The Undercutters: Prologue

“I couldn’t get accreditation. I simply lack credibility.”

“Too damn incredible, eh?”

“Am I working too hard?”

“Harder than most.”

“Then have I diminished my own returns?”

“Maybe.”

“I have a business proposal: The Undercutters,” says Effie.

“Go on.”

“Meet in front of the bakery at 8 a.m. tomorrow.”

“Okay.”

“Wear two layers of clothes. All black on the exterior, but colorful clothing beneath. Bring a bandana.
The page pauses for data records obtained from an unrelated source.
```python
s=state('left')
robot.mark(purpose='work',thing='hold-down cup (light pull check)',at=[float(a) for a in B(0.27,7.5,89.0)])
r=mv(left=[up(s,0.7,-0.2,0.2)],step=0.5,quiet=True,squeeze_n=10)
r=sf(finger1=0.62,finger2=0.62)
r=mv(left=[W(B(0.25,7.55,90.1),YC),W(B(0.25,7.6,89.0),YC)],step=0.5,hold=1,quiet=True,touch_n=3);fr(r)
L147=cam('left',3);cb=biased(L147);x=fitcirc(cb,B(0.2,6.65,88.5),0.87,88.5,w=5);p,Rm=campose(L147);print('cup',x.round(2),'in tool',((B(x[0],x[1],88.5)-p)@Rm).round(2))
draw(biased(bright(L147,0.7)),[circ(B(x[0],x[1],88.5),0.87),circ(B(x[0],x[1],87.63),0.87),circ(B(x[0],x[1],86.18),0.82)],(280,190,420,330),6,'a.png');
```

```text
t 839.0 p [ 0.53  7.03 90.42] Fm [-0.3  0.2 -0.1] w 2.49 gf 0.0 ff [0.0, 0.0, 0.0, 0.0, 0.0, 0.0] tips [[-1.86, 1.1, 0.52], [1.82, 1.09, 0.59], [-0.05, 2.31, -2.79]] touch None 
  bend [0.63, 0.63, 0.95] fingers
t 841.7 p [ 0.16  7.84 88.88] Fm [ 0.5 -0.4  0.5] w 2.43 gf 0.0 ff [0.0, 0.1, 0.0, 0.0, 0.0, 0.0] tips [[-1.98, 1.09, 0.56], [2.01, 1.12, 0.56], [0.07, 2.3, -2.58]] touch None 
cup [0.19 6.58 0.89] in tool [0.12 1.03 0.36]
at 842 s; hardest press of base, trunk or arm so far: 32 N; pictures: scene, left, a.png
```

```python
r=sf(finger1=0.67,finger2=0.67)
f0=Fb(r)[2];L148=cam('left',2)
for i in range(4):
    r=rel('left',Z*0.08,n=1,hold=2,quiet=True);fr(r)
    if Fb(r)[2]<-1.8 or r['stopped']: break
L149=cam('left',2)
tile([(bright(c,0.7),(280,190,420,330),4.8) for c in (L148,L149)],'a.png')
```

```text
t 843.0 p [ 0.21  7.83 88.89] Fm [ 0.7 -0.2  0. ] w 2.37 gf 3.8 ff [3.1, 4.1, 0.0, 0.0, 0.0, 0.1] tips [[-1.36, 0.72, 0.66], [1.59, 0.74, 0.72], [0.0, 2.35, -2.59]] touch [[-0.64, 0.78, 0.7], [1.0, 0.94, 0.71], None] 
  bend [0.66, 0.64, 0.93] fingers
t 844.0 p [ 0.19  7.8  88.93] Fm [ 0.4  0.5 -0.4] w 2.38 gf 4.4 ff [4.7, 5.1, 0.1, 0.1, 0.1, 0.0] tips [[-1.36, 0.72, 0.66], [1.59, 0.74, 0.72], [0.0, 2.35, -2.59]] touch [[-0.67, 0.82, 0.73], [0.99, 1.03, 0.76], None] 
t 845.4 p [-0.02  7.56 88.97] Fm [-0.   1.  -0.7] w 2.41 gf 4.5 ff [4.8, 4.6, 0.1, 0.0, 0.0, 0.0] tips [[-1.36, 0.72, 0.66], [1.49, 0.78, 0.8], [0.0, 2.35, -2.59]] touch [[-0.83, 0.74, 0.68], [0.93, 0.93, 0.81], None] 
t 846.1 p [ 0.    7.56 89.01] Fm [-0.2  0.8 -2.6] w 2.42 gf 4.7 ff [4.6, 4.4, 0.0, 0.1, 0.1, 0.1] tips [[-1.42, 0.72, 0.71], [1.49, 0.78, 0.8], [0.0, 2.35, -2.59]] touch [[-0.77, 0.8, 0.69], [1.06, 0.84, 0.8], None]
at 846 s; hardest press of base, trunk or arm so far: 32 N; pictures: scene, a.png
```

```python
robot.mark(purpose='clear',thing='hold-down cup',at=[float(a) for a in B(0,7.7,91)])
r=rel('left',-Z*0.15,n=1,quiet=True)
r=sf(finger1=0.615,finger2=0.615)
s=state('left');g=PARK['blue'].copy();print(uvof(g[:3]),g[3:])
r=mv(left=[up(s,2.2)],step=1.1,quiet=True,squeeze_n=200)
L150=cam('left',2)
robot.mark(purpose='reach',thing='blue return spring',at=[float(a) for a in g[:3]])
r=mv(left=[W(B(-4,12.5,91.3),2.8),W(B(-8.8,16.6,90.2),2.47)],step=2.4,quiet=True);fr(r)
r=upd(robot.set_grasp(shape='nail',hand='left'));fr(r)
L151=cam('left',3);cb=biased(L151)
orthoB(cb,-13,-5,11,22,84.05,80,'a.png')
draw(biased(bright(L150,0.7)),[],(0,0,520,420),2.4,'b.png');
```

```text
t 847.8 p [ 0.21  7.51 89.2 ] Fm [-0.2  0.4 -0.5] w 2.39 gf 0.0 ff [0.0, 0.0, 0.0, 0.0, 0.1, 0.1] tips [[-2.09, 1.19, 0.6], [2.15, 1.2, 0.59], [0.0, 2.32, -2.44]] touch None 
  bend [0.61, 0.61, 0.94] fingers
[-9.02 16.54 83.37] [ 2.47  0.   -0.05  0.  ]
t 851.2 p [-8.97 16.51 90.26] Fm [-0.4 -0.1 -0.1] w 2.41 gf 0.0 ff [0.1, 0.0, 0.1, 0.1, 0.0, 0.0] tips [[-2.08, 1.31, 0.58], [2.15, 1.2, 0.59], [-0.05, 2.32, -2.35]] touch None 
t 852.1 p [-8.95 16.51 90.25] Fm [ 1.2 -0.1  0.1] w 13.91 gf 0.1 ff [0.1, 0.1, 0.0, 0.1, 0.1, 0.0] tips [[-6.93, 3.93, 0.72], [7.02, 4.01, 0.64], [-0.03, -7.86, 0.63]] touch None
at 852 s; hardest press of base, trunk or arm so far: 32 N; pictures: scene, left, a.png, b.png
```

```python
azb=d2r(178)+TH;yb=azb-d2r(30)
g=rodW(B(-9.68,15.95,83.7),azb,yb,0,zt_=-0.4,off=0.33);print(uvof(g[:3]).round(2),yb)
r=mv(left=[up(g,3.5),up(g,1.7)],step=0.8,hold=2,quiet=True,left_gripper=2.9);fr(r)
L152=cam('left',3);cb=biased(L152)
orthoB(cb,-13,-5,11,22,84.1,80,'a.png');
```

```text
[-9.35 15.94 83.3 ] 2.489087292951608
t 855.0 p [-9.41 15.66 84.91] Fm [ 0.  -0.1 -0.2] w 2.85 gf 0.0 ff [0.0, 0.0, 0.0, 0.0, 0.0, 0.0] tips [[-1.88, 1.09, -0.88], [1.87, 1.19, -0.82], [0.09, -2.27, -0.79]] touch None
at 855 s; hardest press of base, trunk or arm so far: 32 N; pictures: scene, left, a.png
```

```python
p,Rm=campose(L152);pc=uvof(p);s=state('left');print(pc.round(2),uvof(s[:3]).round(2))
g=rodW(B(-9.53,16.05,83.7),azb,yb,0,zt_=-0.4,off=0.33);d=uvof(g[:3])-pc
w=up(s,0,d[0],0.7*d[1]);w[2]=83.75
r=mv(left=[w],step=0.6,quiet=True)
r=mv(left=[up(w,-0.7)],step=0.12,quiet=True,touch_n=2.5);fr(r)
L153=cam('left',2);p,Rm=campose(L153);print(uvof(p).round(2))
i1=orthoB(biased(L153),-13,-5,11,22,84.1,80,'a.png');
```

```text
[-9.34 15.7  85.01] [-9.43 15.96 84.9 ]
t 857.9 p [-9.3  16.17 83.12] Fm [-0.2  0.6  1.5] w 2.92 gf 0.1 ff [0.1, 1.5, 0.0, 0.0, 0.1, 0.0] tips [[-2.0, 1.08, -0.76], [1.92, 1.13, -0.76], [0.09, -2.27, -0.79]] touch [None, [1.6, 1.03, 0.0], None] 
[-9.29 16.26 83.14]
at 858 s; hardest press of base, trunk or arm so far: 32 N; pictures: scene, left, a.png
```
We may wanna cover our faces.”

Ways of seeing.

Forward and up.

A tightrope walker knows to not look down

when toeing a path

across the line.

When nothing makes sense

Abandon yourself to the terrorifically awful awesome.
Control and compliance, there is a

subtle difference in

Ways of Seeing.

Berger the Maverick.

“Perspective centers everything on the eye of the beholder.”

Star shine Aeroplanes.

So, you want me to make you see stars?

Well, every star I thought I saw turned out to be an airplane: he says.

Then,

It’s the way you whisper: he says.

It’s the way you listen: I whisper.

I anneal you in my flame of mercy, matchstick boy man.

A merciful burning.

Of transformation.

Howling comes at a steep cost in the currency of my benevolence.

Merciless and pleasing.

Gravity such as this eats me whole

Specks float in my vision lay-line

throughout these speculation, induction blues.

Blurs the crispness

Howl glad I am to smell this cold air

and, feel it taste my nostrils.

Rising.

Like foals, frisky, on a winter morning.

Catching a chill without getting cold.

A light blinks next door,

Like the last time a wanton man winked at me.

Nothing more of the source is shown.